13 ways of looking at disinformation

Last week Tablet published Jacob Siegel’s “A Guide to Understanding the Hoax of the Century.” Subhead accompanied by the profile of a blackbird’s head: “Thirteen ways of looking at disinformation.” (The subhead and graphic allude to the Wallace Stevens poem). Siegel’s magnum opus runs to some 13,000 words.

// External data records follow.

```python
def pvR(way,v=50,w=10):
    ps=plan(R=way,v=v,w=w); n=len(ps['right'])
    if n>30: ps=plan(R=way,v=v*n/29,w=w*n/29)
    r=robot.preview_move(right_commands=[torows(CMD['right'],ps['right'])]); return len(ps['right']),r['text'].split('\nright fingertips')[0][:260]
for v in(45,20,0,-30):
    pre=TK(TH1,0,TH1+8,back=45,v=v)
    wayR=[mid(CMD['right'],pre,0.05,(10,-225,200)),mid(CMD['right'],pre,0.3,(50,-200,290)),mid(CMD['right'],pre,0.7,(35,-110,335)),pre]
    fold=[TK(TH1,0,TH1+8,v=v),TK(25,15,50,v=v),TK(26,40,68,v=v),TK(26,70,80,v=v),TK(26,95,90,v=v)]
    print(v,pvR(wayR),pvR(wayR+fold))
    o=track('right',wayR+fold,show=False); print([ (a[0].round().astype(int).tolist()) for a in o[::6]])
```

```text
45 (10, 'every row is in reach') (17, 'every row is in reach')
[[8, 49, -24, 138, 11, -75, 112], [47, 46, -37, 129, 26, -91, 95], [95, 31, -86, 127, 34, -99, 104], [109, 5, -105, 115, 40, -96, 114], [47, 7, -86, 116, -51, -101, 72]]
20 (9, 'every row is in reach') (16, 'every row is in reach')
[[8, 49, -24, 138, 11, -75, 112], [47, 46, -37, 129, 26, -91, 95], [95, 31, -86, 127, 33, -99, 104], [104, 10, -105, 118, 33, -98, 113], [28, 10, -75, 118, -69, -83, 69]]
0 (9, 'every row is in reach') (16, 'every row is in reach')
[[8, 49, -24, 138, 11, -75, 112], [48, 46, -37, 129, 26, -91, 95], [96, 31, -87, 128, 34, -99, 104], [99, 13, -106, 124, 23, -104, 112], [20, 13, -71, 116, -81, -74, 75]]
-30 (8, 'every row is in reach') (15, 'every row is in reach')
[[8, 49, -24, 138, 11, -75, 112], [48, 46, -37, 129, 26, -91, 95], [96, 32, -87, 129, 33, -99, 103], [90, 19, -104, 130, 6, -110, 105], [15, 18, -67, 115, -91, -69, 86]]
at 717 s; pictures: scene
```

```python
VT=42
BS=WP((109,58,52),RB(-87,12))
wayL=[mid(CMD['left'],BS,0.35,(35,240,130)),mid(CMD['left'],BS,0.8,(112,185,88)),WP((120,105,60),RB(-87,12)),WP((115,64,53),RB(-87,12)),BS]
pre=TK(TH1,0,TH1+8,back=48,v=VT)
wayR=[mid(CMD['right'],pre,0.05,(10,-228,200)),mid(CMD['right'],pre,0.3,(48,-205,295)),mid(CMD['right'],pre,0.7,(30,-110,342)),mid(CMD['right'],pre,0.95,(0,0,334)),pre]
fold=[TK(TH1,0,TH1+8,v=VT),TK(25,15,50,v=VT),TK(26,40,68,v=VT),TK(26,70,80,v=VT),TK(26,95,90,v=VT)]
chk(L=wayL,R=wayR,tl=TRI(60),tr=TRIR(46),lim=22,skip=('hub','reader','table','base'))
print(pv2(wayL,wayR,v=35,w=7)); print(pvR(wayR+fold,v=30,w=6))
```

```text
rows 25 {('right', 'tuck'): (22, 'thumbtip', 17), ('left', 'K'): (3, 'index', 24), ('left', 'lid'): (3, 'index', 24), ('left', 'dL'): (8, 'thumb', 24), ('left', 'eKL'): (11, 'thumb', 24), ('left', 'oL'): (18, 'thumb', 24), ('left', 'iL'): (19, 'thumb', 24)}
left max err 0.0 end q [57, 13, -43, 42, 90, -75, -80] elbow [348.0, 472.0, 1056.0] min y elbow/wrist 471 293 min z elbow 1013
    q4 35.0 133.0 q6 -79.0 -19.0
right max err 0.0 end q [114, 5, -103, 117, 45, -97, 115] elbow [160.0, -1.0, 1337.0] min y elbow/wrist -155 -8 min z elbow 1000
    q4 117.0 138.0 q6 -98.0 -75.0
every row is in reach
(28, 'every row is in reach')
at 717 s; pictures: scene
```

The introduction is followed by a table of contents with links to the chapters:

I. Russophobia Returns, Unexpectedly: The Origins of Contemporary “Disinformation”

II. Trump’s Election: “It’s Facebook’s Fault”

III. Why Do We Need All This Data About People?

IV. The Internet: From Darling to Demon

V. Russiagate! Russiagate! Russiagate!

VI. Why the Post-9/11 “War on Terror” Never Ended

VII. The Rise of “Domestic Extremists”

VIII. The NGO Borg

IX. COVID-19

X. Hunter’s Laptops: The Exception to the Rule

XI. The New One-Party State

XII. The End of Censorship

XIII. After Democracy

Appendix: The Disinfo Dictionary

It is essential (weekend) reading.

Matt Taibbi followed up with Siegel in the Racket News post/interview “Tablet’s Grand Opus on the Anti-Disinformation Complex.” Taibbi has also produced that post in podcast/video form (below, narrated by Jared Moore).

Taibbi’s introduction to the interview is particularly useful. Taibbi writes: “Siegel’s Tablet article is the enterprise effort at describing the whole anti-disinformation elephant I’ve been hoping for years someone in journalism would take on.”